I meant to say the DRn registers, not DBn.

Comment 8 Tom Horsley 2010-01-16 00:43:13 UTC
More data (but I don't know what it means):

I've been trying to use the test program to trigger this bug on my home
system (a 4 core single chip intel box), and I have not yet seen it
fail.

The intel system at work, however, has exhibited this symptom by having
a kernel build fail with the compiler aborting due to a SIGTRAP, but I
haven't explicitly run my test program to see it trigger the failure on
an intel box.

The two systems I have now seen show this symptom are both dual socket
motherboards with two 4 core chips (opterons in one, xeon in the other),
so perhaps something about multiple cpu chips makes this more likely.

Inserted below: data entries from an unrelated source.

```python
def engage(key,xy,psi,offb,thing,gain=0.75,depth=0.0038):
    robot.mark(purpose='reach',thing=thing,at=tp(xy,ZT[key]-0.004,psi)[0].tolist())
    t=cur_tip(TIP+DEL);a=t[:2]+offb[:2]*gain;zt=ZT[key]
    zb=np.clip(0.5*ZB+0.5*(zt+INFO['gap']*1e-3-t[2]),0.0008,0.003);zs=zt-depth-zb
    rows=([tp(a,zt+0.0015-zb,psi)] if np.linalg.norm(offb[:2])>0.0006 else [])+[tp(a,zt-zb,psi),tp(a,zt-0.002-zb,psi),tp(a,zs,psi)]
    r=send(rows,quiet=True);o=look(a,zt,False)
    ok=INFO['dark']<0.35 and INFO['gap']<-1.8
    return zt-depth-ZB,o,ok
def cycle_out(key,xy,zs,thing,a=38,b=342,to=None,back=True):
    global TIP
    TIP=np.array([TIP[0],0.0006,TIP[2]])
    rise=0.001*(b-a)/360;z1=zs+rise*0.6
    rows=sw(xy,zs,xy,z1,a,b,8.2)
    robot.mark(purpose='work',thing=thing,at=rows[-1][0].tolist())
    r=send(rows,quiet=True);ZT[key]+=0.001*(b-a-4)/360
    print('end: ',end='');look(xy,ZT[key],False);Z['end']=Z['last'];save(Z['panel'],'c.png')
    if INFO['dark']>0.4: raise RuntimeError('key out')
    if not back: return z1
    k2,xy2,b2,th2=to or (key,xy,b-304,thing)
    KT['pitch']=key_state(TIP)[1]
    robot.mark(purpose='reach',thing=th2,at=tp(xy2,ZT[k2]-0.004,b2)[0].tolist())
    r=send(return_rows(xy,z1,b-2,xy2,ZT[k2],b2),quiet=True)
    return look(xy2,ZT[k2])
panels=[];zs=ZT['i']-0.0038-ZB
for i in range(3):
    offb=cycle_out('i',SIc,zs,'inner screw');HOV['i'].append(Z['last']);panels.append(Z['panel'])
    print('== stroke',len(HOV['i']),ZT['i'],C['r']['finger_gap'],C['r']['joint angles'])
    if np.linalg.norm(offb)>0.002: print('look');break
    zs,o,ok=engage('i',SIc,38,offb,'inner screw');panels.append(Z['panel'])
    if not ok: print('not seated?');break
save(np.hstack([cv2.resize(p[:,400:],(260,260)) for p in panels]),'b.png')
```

Here's the smolt profile for the dual cpu intel box:

http://www.smolts.org/client/show/pub_7cfd66c1-0166-4f15-92ca-739b774c9559

(It is running a somewhat old fedora 11).

Comment 9 Tom Horsley 2010-06-08 14:36:09 UTC
I have just installed fedora 13 (and grabbed all updates) on the host machine
described in the original bug. I then ran the exact same test with the
exact same test program and virtual machines hosted on the new fedora 13
host kernel, and I am happy to say that after multiple reboots of the sles10x
virtual machine while sels10i was running my test program, I did not see
a single spurious SIGTRAP interfere with the sles10x virtual machine.
It will be a while before I have lots of results from running my testbeds
continuously, but it certainly looks like this problem may be fixed in the
latest KVM code. Rpms currently on system for this test are:

qemu-kvm-0.12.3-8.fc13.x86_64
qemu-img-0.12.3-8.fc13.x86_64
qemu-system-x86-0.12.3-8.fc13.x86_64
qemu-common-0.12.3-8.fc13.x86_64
gpxe-roms-qemu-1.0.0-1.fc13.noarch
kernel-2.6.33.5-112.fc13.x86_64

Comment 10 Justin M. Forbes 2010-06-08 15:08:41 UTC
Right, the fix for this went into the upstream kernel and should be available in an update for the F-12 kernel.